Ricerca e amianto, modello nazionale per l’Alessandrino
Riunione a Torino per il Comitato strategico. Il progetto ha assunto un respiro nazionale ed europeo con l'azienda ospedaliera del capoluogo che ha assunto il ruolo di capofila
Riunione a Torino per il Comitato strategico. Il progetto ha assunto un respiro nazionale ed europeo con l'azienda ospedaliera del capoluogo che ha assunto il ruolo di capofila
SANITA’ – Il progetto di ricerca sul mesotelioma diventa un modello di riferimento nazionale, contribuendo a consolidare nello stesso tempo l’altro progetto avviato nei mesi scorsi ad Alessandria per il riconoscimento di Irccs (Istituto di ricovero e cura a carattere scientifico) per l’ospedale del capoluogo.
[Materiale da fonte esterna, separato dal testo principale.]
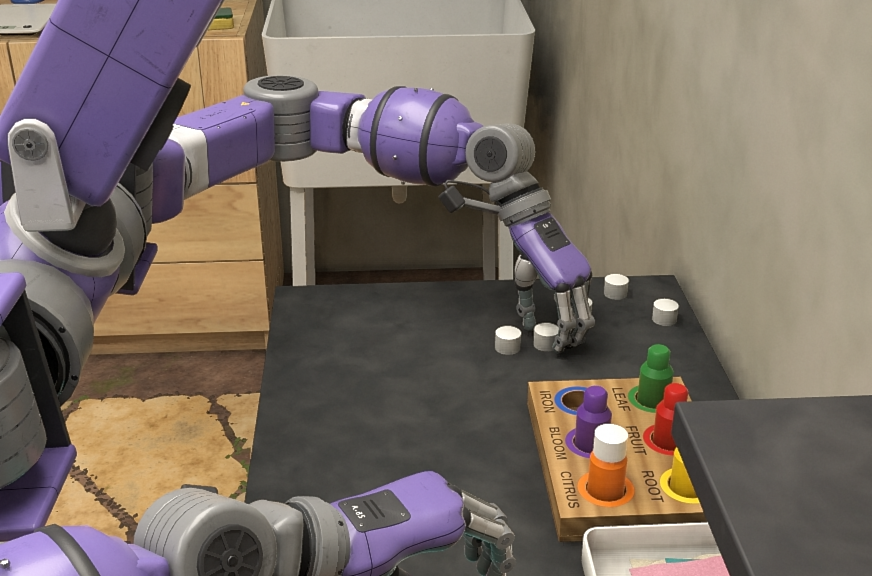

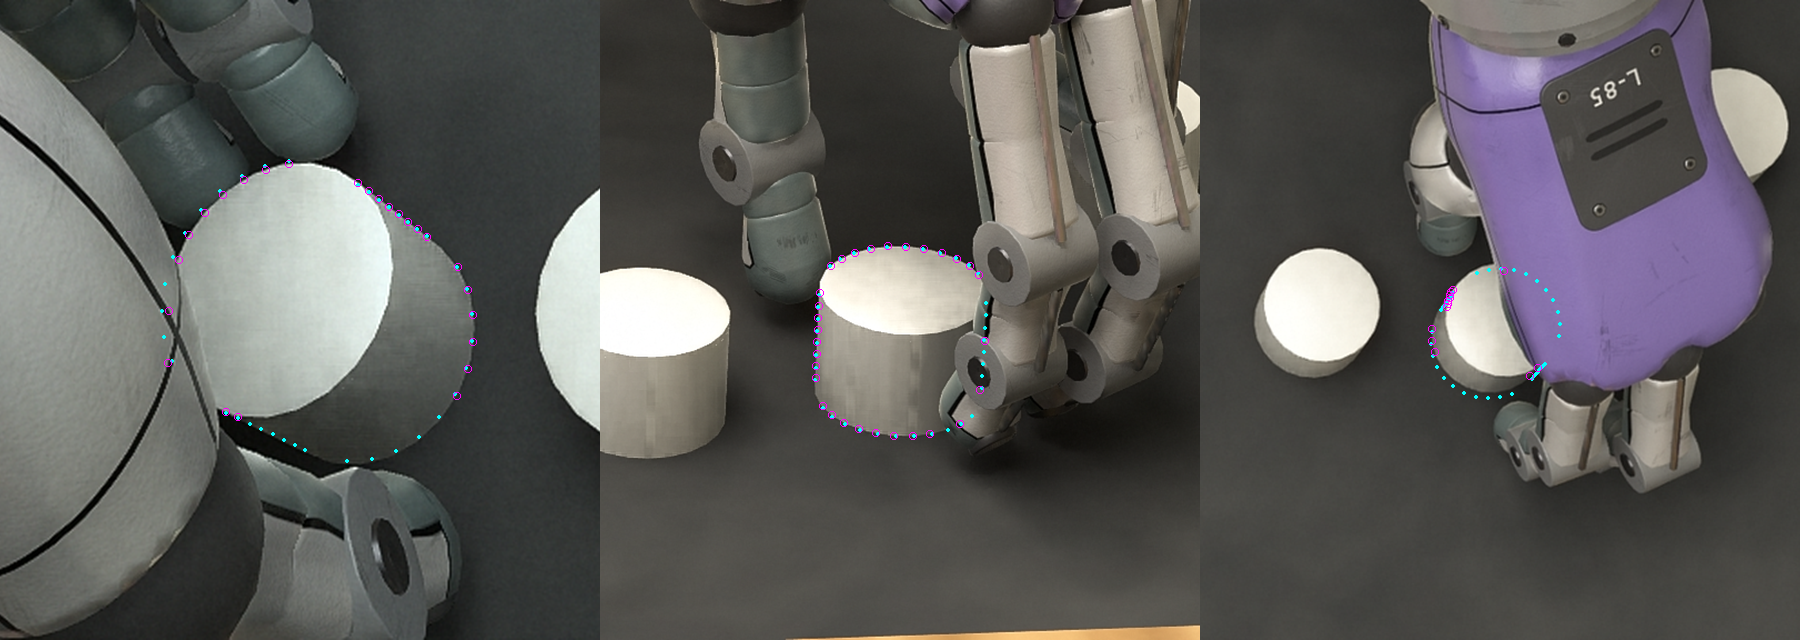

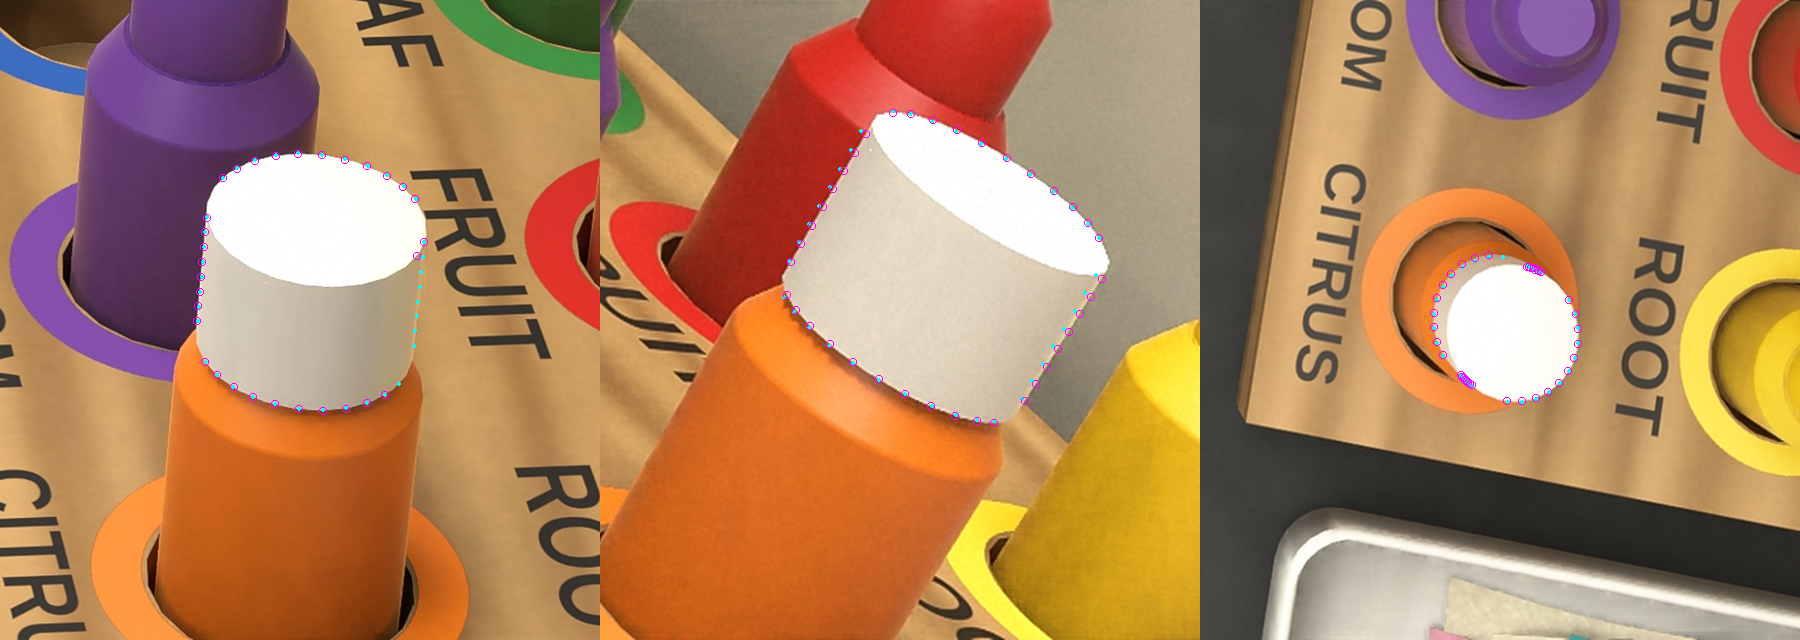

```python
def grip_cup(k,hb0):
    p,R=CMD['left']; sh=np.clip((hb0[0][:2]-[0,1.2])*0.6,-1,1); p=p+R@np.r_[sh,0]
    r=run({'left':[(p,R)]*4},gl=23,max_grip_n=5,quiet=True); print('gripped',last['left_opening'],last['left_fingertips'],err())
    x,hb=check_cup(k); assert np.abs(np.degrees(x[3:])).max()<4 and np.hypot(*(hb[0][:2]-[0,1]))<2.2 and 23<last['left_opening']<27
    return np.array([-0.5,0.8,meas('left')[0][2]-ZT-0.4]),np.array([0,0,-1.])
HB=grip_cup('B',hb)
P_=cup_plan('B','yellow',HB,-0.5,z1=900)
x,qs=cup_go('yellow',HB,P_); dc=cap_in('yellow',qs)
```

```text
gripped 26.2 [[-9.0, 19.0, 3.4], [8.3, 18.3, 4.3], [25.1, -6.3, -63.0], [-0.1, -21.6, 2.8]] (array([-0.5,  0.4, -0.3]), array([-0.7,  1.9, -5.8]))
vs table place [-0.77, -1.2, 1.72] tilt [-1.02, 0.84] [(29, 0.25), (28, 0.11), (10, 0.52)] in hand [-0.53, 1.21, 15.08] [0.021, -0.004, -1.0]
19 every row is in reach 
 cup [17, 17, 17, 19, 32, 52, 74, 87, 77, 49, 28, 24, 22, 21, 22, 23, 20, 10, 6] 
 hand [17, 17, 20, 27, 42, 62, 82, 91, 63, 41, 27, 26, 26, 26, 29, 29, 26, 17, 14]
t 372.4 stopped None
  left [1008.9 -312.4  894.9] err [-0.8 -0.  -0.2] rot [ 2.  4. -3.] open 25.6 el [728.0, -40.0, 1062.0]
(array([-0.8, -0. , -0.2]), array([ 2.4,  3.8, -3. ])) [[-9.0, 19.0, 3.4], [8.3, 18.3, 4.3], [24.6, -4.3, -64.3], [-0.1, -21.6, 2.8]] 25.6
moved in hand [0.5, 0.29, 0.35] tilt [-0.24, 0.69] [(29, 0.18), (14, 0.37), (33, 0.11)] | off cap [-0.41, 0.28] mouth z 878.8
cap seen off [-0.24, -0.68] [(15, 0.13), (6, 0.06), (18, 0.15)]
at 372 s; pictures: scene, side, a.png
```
L’ultima novità è arrivata dalla riunione del Comitato strategico amianto alla presenza degli assessori regionali alla Sanità, Antonio Saitta, e all’Ambiente, Alberto Valmaggia, del direttore dell’azienda ospedaliera ‘Santi Antonio e Biagio e Cesare Arrigo’ di Alessandria, Giovanna Baraldi, del direttore dell’Asl Al, Gilberto Gentili, del responsabile del Centro sanitario amianto del Piemonte, Massimo D’Angelo, del sindaco di Casale, Titti Palazzetti in qualità di presidente. Hanno partecipato anche i rappresentanti delle associazioni delle vittime dell’amianto, dell’Arpa e dei sindacati. “Gli obiettivi – hanno spiegato al termine – sono stati puntati su un progetto di respiro nazionale ed europeo che funga da modello per lo studio del mesotelioma, attraverso investimenti sulla ricerca pre-clinica che permettano di conoscere le cause della malattia e individuare nuovi farmaci e nuove terapie”.
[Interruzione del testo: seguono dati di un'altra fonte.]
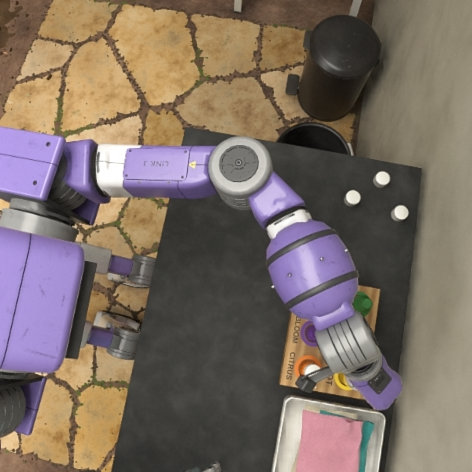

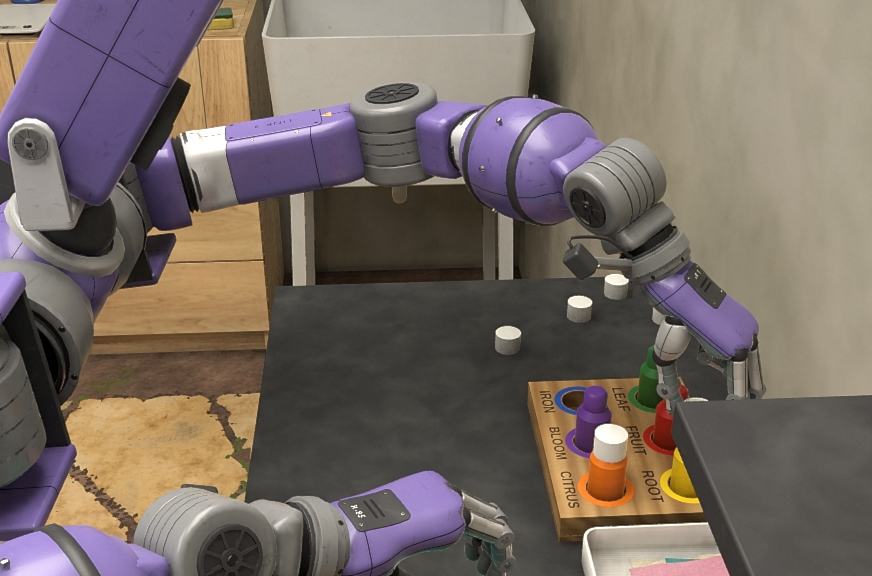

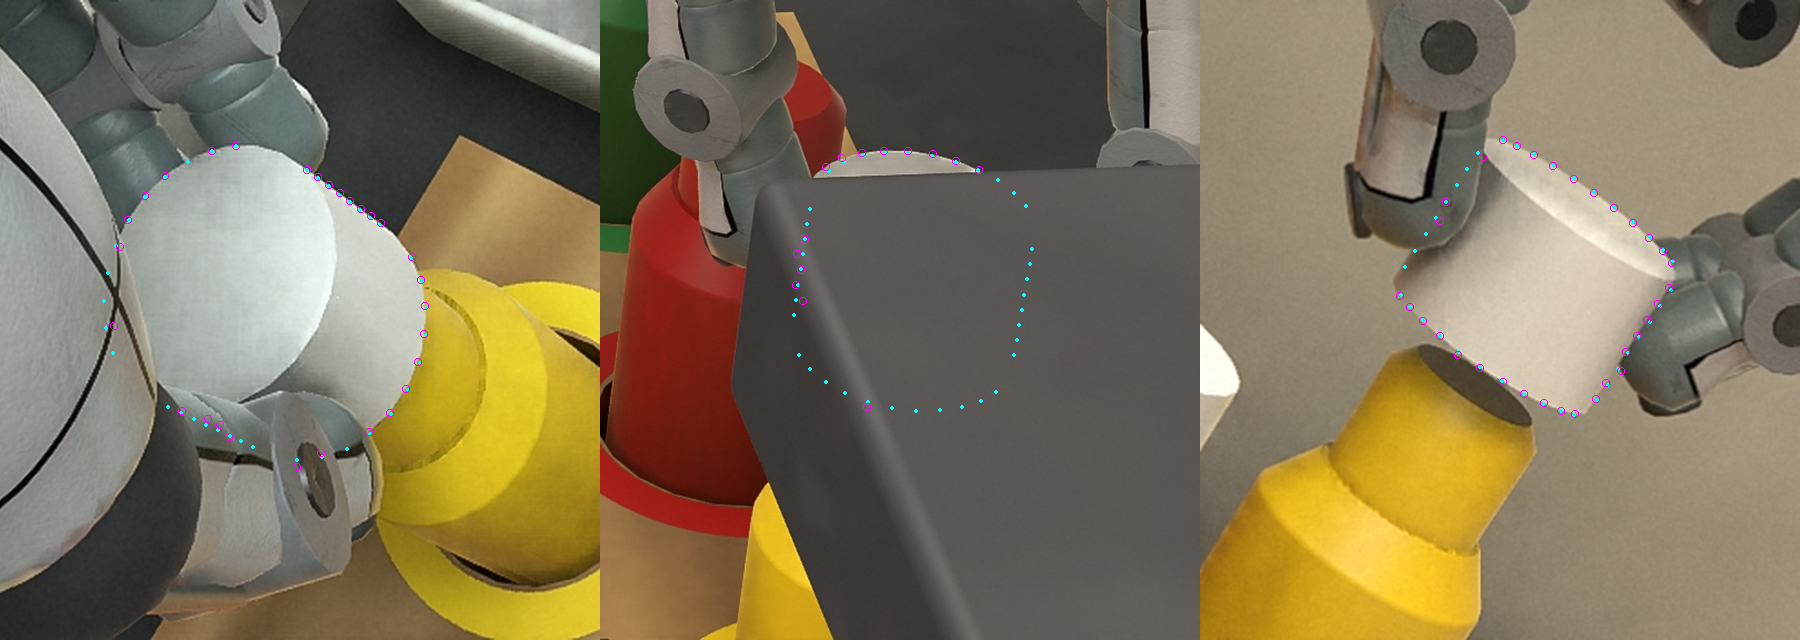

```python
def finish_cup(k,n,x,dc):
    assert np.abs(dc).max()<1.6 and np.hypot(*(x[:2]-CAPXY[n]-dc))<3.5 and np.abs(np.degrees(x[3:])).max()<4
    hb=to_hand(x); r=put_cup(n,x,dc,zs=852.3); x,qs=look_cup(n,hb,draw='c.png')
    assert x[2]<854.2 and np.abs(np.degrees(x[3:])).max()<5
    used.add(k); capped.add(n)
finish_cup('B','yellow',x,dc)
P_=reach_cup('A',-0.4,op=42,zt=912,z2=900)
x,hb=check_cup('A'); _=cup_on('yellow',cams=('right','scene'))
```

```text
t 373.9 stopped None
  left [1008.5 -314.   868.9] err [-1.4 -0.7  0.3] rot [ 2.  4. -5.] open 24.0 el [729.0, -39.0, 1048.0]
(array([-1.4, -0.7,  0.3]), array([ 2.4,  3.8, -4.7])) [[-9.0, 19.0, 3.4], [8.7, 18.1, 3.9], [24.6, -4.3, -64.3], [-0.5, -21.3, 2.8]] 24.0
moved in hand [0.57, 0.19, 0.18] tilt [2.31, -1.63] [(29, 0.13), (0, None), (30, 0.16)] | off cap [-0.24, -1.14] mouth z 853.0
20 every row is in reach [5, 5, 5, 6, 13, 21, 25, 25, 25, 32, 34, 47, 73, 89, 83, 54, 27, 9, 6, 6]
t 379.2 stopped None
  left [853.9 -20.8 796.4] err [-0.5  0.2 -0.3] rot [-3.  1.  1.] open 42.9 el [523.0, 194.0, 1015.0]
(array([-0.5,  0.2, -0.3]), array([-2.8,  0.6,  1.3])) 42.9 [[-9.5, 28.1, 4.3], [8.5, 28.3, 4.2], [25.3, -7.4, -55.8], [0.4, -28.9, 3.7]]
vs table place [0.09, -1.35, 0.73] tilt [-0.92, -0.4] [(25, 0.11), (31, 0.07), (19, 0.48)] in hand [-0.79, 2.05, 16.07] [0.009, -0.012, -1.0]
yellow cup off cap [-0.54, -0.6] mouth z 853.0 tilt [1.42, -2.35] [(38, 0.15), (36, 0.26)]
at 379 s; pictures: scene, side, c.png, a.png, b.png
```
Il progetto voluto dall’Associazione familiari vittime amianto può contare su un finanziamento di 3,8 milioni di euro e sarà gestito dall’azienda ospedaliera di Alessandria come capofila. È previsto il coinvolgimento dell’Università degli Studi di Torino con il dipartimento di Oncologia di cui fanno parte gli istituti di ricerca del San Luigi di Orbassano, di Candiolo e delle Molinette. L’Università di Torino affiancherà le istituzioni già coinvolte, l’Istituto di ricerche farmacologiche Mario Negri, l’Istituto scientifico romagnolo per la studio e la cura dei tumori, il Dipartimento di Medicina traslazionale e il Dipartimento di Scienze della salute dell’Università del Piemonte orientale. “All’interno di questa revisione del piano – hanno sottolineato Saitta e Valmaggia – la Regione individuerà un garante scientifico della ricerca, con il compito di assicurare la funzionalità e la coerenza di tutte le attività”.